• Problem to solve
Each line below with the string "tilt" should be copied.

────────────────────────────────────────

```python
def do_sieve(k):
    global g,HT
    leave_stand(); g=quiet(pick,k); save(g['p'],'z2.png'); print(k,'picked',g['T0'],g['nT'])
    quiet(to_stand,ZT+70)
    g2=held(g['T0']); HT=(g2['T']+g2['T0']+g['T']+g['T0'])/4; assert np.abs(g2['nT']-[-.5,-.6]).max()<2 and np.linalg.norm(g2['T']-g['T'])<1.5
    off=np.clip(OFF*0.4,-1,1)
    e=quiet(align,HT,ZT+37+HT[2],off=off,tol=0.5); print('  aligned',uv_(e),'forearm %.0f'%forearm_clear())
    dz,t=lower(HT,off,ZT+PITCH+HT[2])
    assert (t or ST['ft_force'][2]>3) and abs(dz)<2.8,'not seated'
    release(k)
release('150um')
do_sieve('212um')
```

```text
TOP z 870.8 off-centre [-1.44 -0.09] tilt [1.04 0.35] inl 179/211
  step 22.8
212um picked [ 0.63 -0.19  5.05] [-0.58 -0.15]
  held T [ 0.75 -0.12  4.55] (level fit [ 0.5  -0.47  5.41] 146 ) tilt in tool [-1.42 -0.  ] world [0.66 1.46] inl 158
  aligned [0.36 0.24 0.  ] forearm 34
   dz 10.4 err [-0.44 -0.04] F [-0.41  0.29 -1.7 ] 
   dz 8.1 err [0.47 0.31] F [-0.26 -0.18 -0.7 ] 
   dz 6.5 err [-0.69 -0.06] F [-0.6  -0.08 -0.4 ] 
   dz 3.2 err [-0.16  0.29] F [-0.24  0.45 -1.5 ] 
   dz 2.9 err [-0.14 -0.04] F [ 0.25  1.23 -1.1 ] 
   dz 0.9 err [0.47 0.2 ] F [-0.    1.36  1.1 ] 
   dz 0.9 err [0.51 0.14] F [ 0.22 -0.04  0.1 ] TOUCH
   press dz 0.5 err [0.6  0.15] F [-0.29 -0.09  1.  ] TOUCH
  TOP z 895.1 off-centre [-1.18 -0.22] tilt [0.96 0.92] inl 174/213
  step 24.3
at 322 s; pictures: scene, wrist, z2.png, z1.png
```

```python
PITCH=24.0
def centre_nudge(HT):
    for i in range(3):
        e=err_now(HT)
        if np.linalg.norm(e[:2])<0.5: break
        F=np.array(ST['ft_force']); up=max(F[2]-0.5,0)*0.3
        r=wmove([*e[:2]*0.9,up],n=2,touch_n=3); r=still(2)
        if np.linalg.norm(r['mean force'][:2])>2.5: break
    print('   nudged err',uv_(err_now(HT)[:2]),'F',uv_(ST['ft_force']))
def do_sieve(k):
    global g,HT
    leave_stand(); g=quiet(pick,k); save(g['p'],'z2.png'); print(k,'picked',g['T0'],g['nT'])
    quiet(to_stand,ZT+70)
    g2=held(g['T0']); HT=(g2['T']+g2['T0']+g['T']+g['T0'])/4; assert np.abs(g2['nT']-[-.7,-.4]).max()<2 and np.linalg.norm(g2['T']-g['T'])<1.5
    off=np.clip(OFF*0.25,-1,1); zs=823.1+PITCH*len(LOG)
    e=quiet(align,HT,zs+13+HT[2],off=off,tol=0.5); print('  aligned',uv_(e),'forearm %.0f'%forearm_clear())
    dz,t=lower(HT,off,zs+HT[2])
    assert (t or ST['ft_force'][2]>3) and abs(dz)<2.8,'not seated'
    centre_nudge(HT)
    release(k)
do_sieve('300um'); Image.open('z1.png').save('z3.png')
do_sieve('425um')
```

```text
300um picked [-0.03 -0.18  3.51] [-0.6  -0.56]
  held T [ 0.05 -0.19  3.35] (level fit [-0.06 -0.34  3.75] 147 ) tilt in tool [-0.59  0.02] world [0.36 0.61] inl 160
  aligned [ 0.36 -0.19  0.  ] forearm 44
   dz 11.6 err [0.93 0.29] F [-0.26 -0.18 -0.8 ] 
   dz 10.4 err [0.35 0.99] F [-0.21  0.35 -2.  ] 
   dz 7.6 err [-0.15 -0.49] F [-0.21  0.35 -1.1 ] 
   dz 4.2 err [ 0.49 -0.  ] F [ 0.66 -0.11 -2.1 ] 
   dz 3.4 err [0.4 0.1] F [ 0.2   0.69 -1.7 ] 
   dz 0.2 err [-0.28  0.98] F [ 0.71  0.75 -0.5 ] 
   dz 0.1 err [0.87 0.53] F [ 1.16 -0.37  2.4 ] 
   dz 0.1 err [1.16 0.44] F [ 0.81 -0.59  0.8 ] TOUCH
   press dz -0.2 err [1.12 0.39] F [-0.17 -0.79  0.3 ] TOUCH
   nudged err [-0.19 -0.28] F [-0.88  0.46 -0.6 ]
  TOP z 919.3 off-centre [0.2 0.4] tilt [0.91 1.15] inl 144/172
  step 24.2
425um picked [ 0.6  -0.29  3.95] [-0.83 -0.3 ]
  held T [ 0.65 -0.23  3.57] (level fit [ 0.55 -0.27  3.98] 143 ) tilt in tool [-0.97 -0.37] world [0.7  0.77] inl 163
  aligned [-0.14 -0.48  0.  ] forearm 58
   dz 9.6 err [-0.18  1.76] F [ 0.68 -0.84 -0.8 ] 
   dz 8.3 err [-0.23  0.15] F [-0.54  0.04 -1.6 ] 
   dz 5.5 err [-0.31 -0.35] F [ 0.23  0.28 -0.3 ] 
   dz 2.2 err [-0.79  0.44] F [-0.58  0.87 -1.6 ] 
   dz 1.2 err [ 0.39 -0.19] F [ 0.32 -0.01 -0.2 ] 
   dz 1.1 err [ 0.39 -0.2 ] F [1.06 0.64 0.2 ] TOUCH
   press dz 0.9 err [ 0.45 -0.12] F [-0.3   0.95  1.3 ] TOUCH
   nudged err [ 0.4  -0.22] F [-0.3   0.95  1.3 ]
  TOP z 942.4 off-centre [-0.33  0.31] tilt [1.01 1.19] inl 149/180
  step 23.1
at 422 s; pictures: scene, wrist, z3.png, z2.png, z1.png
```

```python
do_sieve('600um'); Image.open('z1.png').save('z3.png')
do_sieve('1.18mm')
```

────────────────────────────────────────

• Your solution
TOP z 870.8 off-centre [-1.44 -0.09] tilt [1.04 0.35] inl 179/211
  held T [ 0.75 -0.12  4.55] (level fit [ 0.5  -0.47  5.41] 146 ) tilt in tool [-1.42 -0.  ] world [0.66 1.46] inl 158
  TOP z 895.1 off-centre [-1.18 -0.22] tilt [0.96 0.92] inl 174/213
  held T [ 0.05 -0.19  3.35] (level fit [-0.06 -0.34  3.75] 147 ) tilt in tool [-0.59  0.02] world [0.36 0.61] inl 160
  TOP z 919.3 off-centre [0.2 0.4] tilt [0.91 1.15] inl 144/172
  held T [ 0.65 -0.23  3.57] (level fit [ 0.55 -0.27  3.98] 143 ) tilt in tool [-0.97 -0.37] world [0.7  0.77] inl 163
  TOP z 942.4 off-centre [-0.33  0.31] tilt [1.01 1.19] inl 149/180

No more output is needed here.